A comida inglesa é famosa pela sua capacidade de ser insossa. Isso não é só maldade. Aqui não há muita variação e a comida é bem diferente da brasileira. Você encontra muita fritura, embutidos, carne de porco (até agora, não comi carne de vaca aqui – é a mais cara de todas) e de aves (embora pato seja caro) e muita, muita, mas muita batata.

Na minha família, as filhas de Sheil adoram cozinhar: então, cada dia elas inventam algo diferente, e adoram testar molhos e condimentos. Mas, é ótimo, porque, por gostarem de cozinhar, a comida acaba sendo muito boa!

Dica: se você achar que a comida está sem sal, aconselho a não dizer isso com todas as letras, porque pode não ser muito educado.
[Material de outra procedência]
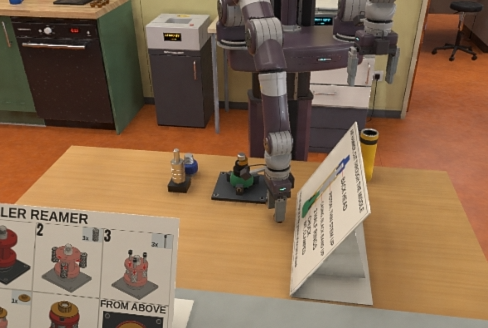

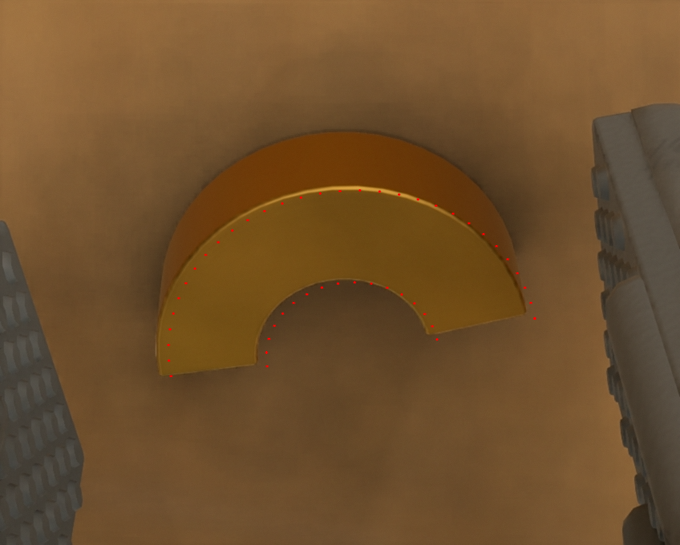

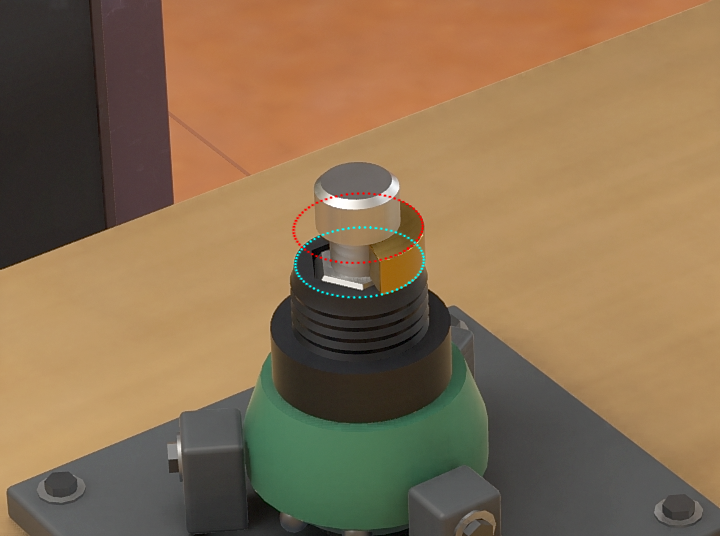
É sabido que alterar a comida é uma ofensa ao cozinheiro. Mas, suspeitando que a regra fosse diferente aqui, certo dia murmurei: ‘vou pegar o sal’. Mrs Sheil me explicou que isso não era preciso porque ela já havia posto sal o suficiente na comida.

Aqui, creio que os alimentos sejam algo caro, então tudo é pouco. Eu não como grandes porções de comida, o que me ajuda muito a ser uma pessoa educada. Minha dica para quem não é desse tipo é que encontre um supermercado o quanto antes e sempre tenha no quarto algo para os momentos de emergência. Uma loja Tesco, por exemplo, é ótima: é um supermercado super barato, porque vive da exploração de países em desenvolvimento (por ter se graduado em Development, Mrs Sheil sempre grifa a atuação da rede Tesco).

O que não me é de direito

Bem, o que não me foi permitido usufruir na casa me é proibido – pelo menos, é essa a conta que faço.

Sheil me ofereceu para eu utilizar a geladeira dela. Então, agora, eu me autorizo a comprar lanches, comidinhas e a minha cerveja e a colocar lá. Mas, não é porque é minha cerveja que eu não vou dividir: sempre que vou abrir uma, ofereço, e eles ficam muito felizes em receber uma gentileza gratuitamente.

Não sabia se podia lavar minha roupa. Perguntei e fui liberada. A filha de Sheil me perguntou se eu gostaria de usar o wi-fi da casa. Me disponibilizou a senha e ainda me ajudou a configurar o meu computador! Eles são muito fofos.

Resumindo: acredito que passar um tempo na casa de uma família desconhecida é uma experiência muito legal. O exercício da convivência, da tolerância é enriquecedor. Para fazer as coisas corretamente, acredito que a observação é o melhor caminho. Para não fazer bobagem, as regras de boa educação são as mesmas, estando no Brasil ou na Inglaterra.

6 pensamentos sobre “Uma host family para chamar de minha!

  1. Keila! Sua família é muito legal!!!
    Legal as dicas pra quem pretende vir, bem úteis; e realmente, as regras de boa educação valhem em todos os lugares.
    Mas conta: o que é Primm? hehehe

  2. rsrs. É uma bebida um pouco forte (24% o teor alcoolico), mas não tanto quanto um destilado. Eles usam para fazer drinks, que geralmente são docinhos, tipo para mocinhas.
    Mrs Sheil certo dia bateu na porta do meu quarto com um lindo copo desses! Tinha folhas de hortelã, uma rodela de pepino e muuuuito gelo. Delíiiicia!

  3. Vou acabar perdendo meu emprego, porque sempre que fico entediado, esqueço do que estava fazendo para ler seu blog, hahaha!

    Ok, sua família pode até ser um pouquinho diferente e fofa, mas a convivência com Keila Guimarães não é nem um pouco difícil né, vamo combina? rsss.

    Continue atualizando, quanto mais informações, mais vontade tenho de ir… Qualquer dia a gente se cruza na terra da rainha e você não vai entender nada haha.

    Um megaaa beijooo
    Se cuida =)

  4. Meu amor! Você escreve cada dia mais solta e divertida. É uma delícia acompanhar suas descobertas, olhando pelos seus olhos. Ansioso para conhecer sua cidadezinha e – especialmente – ver você. Beijo!

  5. Olá Keila
    enfim o post sobre a família! estava curiosa! rs
    muito bom viajar e conhecer a terra da rainha com você…
    já estamos com saudades
    bjos

  6. Nossa, sua família é mesmo fora dos padrões, Keila! Mas eu sempre acho que um pouco de boa vontade, boa educação e um sorriso na cara são suficientes pra tornar qualquer relação intercambista/host family agradável. E ter uma hostfamily legal é uma das principais coisas pra fazer você gostar do lugar e da experiência!